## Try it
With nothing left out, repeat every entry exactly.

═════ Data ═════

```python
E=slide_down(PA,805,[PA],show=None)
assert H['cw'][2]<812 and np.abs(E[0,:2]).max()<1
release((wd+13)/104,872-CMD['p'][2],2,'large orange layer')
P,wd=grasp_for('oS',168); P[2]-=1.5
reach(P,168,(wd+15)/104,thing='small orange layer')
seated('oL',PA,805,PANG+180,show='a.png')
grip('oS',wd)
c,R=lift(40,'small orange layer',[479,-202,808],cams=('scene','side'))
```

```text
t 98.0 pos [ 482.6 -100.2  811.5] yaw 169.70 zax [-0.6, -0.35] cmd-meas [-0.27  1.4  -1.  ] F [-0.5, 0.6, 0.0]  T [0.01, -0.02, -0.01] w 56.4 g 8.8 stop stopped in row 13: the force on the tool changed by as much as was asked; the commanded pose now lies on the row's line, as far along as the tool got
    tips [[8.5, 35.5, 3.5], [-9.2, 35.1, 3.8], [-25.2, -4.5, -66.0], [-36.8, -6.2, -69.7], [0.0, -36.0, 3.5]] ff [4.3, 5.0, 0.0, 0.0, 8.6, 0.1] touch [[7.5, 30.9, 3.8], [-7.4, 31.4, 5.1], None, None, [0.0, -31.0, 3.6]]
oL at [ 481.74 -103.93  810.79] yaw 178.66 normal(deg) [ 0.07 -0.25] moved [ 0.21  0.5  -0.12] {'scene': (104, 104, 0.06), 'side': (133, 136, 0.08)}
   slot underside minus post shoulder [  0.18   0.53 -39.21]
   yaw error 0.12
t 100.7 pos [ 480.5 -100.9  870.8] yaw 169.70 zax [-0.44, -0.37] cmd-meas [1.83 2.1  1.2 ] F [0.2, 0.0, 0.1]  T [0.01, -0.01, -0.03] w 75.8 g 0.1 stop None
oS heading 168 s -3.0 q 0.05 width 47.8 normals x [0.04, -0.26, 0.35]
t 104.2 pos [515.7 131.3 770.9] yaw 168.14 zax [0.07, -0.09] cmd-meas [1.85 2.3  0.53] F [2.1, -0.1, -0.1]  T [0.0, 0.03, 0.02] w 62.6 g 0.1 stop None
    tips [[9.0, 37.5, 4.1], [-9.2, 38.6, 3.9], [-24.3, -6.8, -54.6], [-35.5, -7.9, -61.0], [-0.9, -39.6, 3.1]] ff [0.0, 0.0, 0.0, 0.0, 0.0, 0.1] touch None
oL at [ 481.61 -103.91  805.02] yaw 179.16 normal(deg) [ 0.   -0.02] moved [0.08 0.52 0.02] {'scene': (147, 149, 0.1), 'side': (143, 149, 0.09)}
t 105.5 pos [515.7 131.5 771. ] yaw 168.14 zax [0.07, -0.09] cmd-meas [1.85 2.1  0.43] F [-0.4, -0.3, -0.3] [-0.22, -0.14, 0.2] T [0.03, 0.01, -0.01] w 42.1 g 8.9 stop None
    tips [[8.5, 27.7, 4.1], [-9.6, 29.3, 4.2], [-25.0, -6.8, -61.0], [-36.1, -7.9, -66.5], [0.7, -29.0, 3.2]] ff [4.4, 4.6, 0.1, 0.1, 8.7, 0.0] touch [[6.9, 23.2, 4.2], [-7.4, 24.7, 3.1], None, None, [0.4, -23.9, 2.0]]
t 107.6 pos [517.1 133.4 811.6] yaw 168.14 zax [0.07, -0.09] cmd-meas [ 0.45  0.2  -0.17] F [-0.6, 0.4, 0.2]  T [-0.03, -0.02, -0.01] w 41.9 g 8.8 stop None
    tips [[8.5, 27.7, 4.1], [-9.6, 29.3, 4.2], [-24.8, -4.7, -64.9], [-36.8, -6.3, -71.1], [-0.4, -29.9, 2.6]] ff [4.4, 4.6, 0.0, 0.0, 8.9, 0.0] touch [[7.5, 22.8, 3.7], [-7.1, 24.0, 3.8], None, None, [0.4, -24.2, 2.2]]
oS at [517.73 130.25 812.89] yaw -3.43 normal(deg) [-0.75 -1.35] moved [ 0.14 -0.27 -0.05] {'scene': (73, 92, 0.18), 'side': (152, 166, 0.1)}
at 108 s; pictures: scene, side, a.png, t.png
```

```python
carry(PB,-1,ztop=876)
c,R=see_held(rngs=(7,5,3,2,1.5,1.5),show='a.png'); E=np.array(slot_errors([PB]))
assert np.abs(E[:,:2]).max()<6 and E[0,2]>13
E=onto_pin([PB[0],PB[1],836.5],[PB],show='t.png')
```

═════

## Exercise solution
```python
E=slide_down(PA,805,[PA],show=None)
assert H['cw'][2]<812 and np.abs(E[0,:2]).max()<1
release((wd+13)/104,872-CMD['p'][2],2,'large orange layer')
P,wd=grasp_for('oS',168); P[2]-=1.5
reach(P,168,(wd+15)/104,thing='small orange layer')
seated('oL',PA,805,PANG+180,show='a.png')
grip('oS',wd)
c,R=lift(40,'small orange layer',[479,-202,808],cams=('scene','side'))
```

```text
t 98.0 pos [ 482.6 -100.2  811.5] yaw 169.70 zax [-0.6, -0.35] cmd-meas [-0.27  1.4  -1.  ] F [-0.5, 0.6, 0.0]  T [0.01, -0.02, -0.01] w 56.4 g 8.8 stop stopped in row 13: the force on the tool changed by as much as was asked; the commanded pose now lies on the row's line, as far along as the tool got
    tips [[8.5, 35.5, 3.5], [-9.2, 35.1, 3.8], [-25.2, -4.5, -66.0], [-36.8, -6.2, -69.7], [0.0, -36.0, 3.5]] ff [4.3, 5.0, 0.0, 0.0, 8.6, 0.1] touch [[7.5, 30.9, 3.8], [-7.4, 31.4, 5.1], None, None, [0.0, -31.0, 3.6]]
oL at [ 481.74 -103.93  810.79] yaw 178.66 normal(deg) [ 0.07 -0.25] moved [ 0.21  0.5  -0.12] {'scene': (104, 104, 0.06), 'side': (133, 136, 0.08)}
   slot underside minus post shoulder [  0.18   0.53 -39.21]
   yaw error 0.12
t 100.7 pos [ 480.5 -100.9  870.8] yaw 169.70 zax [-0.44, -0.37] cmd-meas [1.83 2.1  1.2 ] F [0.2, 0.0, 0.1]  T [0.01, -0.01, -0.03] w 75.8 g 0.1 stop None
oS heading 168 s -3.0 q 0.05 width 47.8 normals x [0.04, -0.26, 0.35]
t 104.2 pos [515.7 131.3 770.9] yaw 168.14 zax [0.07, -0.09] cmd-meas [1.85 2.3  0.53] F [2.1, -0.1, -0.1]  T [0.0, 0.03, 0.02] w 62.6 g 0.1 stop None
    tips [[9.0, 37.5, 4.1], [-9.2, 38.6, 3.9], [-24.3, -6.8, -54.6], [-35.5, -7.9, -61.0], [-0.9, -39.6, 3.1]] ff [0.0, 0.0, 0.0, 0.0, 0.0, 0.1] touch None
oL at [ 481.61 -103.91  805.02] yaw 179.16 normal(deg) [ 0.   -0.02] moved [0.08 0.52 0.02] {'scene': (147, 149, 0.1), 'side': (143, 149, 0.09)}
t 105.5 pos [515.7 131.5 771. ] yaw 168.14 zax [0.07, -0.09] cmd-meas [1.85 2.1  0.43] F [-0.4, -0.3, -0.3] [-0.22, -0.14, 0.2] T [0.03, 0.01, -0.01] w 42.1 g 8.9 stop None
    tips [[8.5, 27.7, 4.1], [-9.6, 29.3, 4.2], [-25.0, -6.8, -61.0], [-36.1, -7.9, -66.5], [0.7, -29.0, 3.2]] ff [4.4, 4.6, 0.1, 0.1, 8.7, 0.0] touch [[6.9, 23.2, 4.2], [-7.4, 24.7, 3.1], None, None, [0.4, -23.9, 2.0]]
t 107.6 pos [517.1 133.4 811.6] yaw 168.14 zax [0.07, -0.09] cmd-meas [ 0.45  0.2  -0.17] F [-0.6, 0.4, 0.2]  T [-0.03, -0.02, -0.01] w 41.9 g 8.8 stop None
    tips [[8.5, 27.7, 4.1], [-9.6, 29.3, 4.2], [-24.8, -4.7, -64.9], [-36.8, -6.3, -71.1], [-0.4, -29.9, 2.6]] ff [4.4, 4.6, 0.0, 0.0, 8.9, 0.0] touch [[7.5, 22.8, 3.7], [-7.1, 24.0, 3.8], None, None, [0.4, -24.2, 2.2]]
oS at [517.73 130.25 812.89] yaw -3.43 normal(deg) [-0.75 -1.35] moved [ 0.14 -0.27 -0.05] {'scene': (73, 92, 0.18), 'side': (152, 166, 0.1)}
at 108 s; pictures: scene, side, a.png, t.png
```

```python
carry(PB,-1,ztop=876)
c,R=see_held(rngs=(7,5,3,2,1.5,1.5),show='a.png'); E=np.array(slot_errors([PB]))
assert np.abs(E[:,:2]).max()<6 and E[0,2]>13
E=onto_pin([PB[0],PB[1],836.5],[PB],show='t.png')
```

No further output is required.